Thursday, February 07, 2013

A Remarkable Woman

It's been a little over a year that my mother in law, Virginia Mayhan, died of congestive heart failure. Her life was a testament to her love for her family and her devotion to her Catholic faith.  

She was married to her husband Al for 53 years before he passed away just a year before she did. Together they had seven children. Al worked in civil service for the Air Force during his career, and progressed to the point of being responsible for hundreds of people, creating stresses that wives, at times, must endure. But she was no shrinking violet! If her husband or her kids needed something and there was no existing way to meet those needs, she created new conditions to make it happen. For example, her two older daughters, Diane and Mary, were athletic, but there were very few athletic outlets for girls in the mid 1970’s in Montgomery, so Virginia created an independent softball league behind Goodwyn Middle School and manned the concession stand each game to pay the umpires and run the league. Eventually, the city of Montgomery realized Virginia was onto something, and opened up softball leagues across the city, leagues which thrive to this day.

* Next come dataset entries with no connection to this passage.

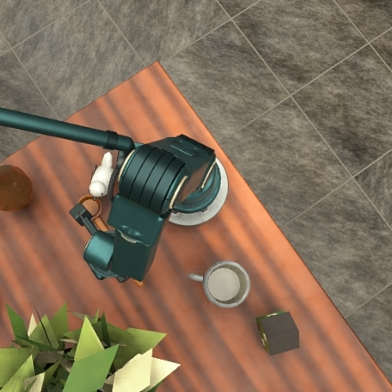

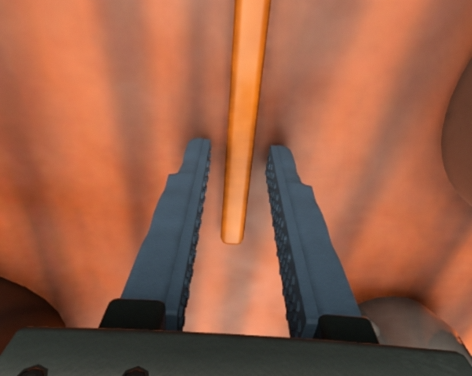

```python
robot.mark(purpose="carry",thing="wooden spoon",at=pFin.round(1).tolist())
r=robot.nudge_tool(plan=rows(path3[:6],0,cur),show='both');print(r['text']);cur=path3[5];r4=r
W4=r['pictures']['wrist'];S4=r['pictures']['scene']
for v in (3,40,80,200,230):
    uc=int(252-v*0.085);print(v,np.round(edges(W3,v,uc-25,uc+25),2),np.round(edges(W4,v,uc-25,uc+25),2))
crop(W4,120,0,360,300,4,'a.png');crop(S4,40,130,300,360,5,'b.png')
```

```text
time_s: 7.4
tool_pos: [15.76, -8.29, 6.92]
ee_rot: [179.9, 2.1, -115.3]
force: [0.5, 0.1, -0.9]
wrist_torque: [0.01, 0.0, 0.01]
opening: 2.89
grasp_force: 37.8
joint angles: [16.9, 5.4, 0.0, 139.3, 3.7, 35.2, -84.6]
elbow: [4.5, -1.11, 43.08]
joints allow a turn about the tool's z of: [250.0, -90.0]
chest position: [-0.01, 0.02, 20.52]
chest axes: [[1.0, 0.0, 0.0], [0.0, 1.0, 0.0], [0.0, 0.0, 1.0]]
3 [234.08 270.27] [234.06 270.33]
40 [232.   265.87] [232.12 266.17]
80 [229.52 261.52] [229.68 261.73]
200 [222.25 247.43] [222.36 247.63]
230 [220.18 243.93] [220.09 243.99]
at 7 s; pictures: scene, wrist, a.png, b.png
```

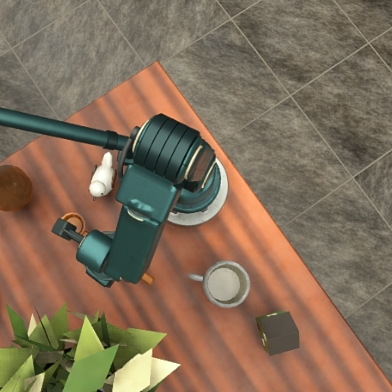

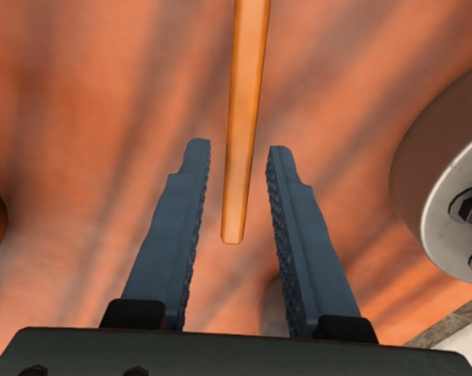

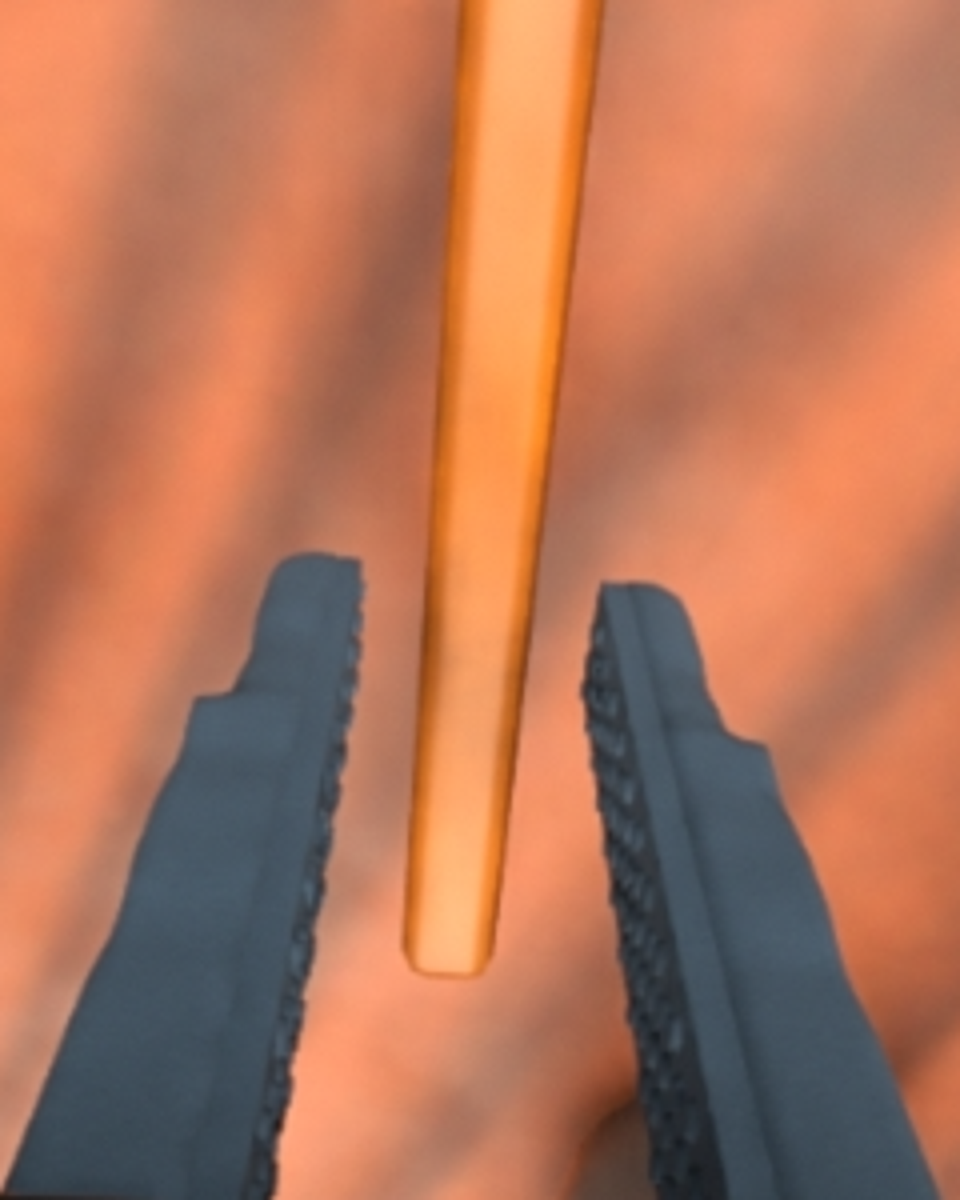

And woe to the person who slighted her kids! I like telling the story of my mentor and good friend, Tom Doyle. For over 30 years, the tradition at Montgomery Catholic High School graduations was for the principal to roast each of the graduates. Tom Doyle started that tradition; we did it in tandem as president and principal for 13 years, and then I continued it forward when Tom left.  Catholics in Montgomery were very familiar with the practice and the graduates looked forward to it, but few knew its origin. In May of 1979, then principal Tom learned two hours before graduation that his speaker had canceled. Taking out a paper napkin at a restaurant, he scribbled some remarks for each graduate, and a cherished tradition was borne--except that he inadvertently skipped over one graduate-- my wife, Diane! Virginia was furious, convinced that Tom had done it deliberately. But being a good, Christian woman, she forgave him—about ten years later!  

Virginia was a woman of deep and simple faith, with a special devotion to Mary. She prayed the rosary often, and I know she brought all her worries--about her husband and children, about her brothers and sisters who preceded her in death, about her mother and father, and in those final years, about her own death--to the Lord. With her husband Al she sacrificed to send all seven children of her children to Catholic schools, because they both believed that Catholic schools were important to raising their kids in the faith.  Being in civil service, they moved often in the early years, and she and Al told me the way they picked out a house in a new city was to first find out where the Catholic school was, and then pick a house nearby--to which I often replied, with appreciation, “They don’t make families like you anymore.”

Indeed they don’t.

Virginia battled through a variety of health problems with strong resolve--motivated, I believe, by a love for her family. She was diagnosed with breast cancer in the late 1980’s, resulting in a mastectomy. Five years later, the cancer re-occurred and she underwent radiation treatment. In the late 1990’s she developed diabetes, and somewhere around 2005 she was diagnosed with congestive heart failure. Though the doctors told our family to “gather” to pay last respects about six years ago, Virginia insisted she "wasn’t going anywhere” until she celebrated her fiftieth anniversary with Al. When that came and went, she declared she wasn’t dying until she attended the wedding of her youngest son, Danny, a year later. After the wedding, she fought on to care for her husband, who was diagnosed late in life with leukemia and kidney failure.  It was only after his death, when she was sure that everyone in her family was accounted for, I think, that she gave herself “permission” to die. But even then, she battled through to her last breath, maintaining a sense of humor in those last days, enjoying the company of her three devoted daughters, Diane, Mary and Rita, and her four sons Albert, Mike, Jim and Danny, who came to visit often. 

Virginia was the fire that lit our family, and I say “our” because from the very beginning, Virginia welcomed me in. When I first got married, I flinched every time I addressed her, not knowing what to call her.  I tried “Mrs. Mayhan” for a while.  “Call me Mom,” she would tell me, smiling.  That was hard for me, because I already had a wonderful mother. So I called her “Virginia” for a number of years after that. “Call me Mom,” she would insist, privately.  At some point over the course of the 26 years I knew her, I guess I began calling her “Mom” without noticing.

It’s been a little over a year now, Mom.  We miss you.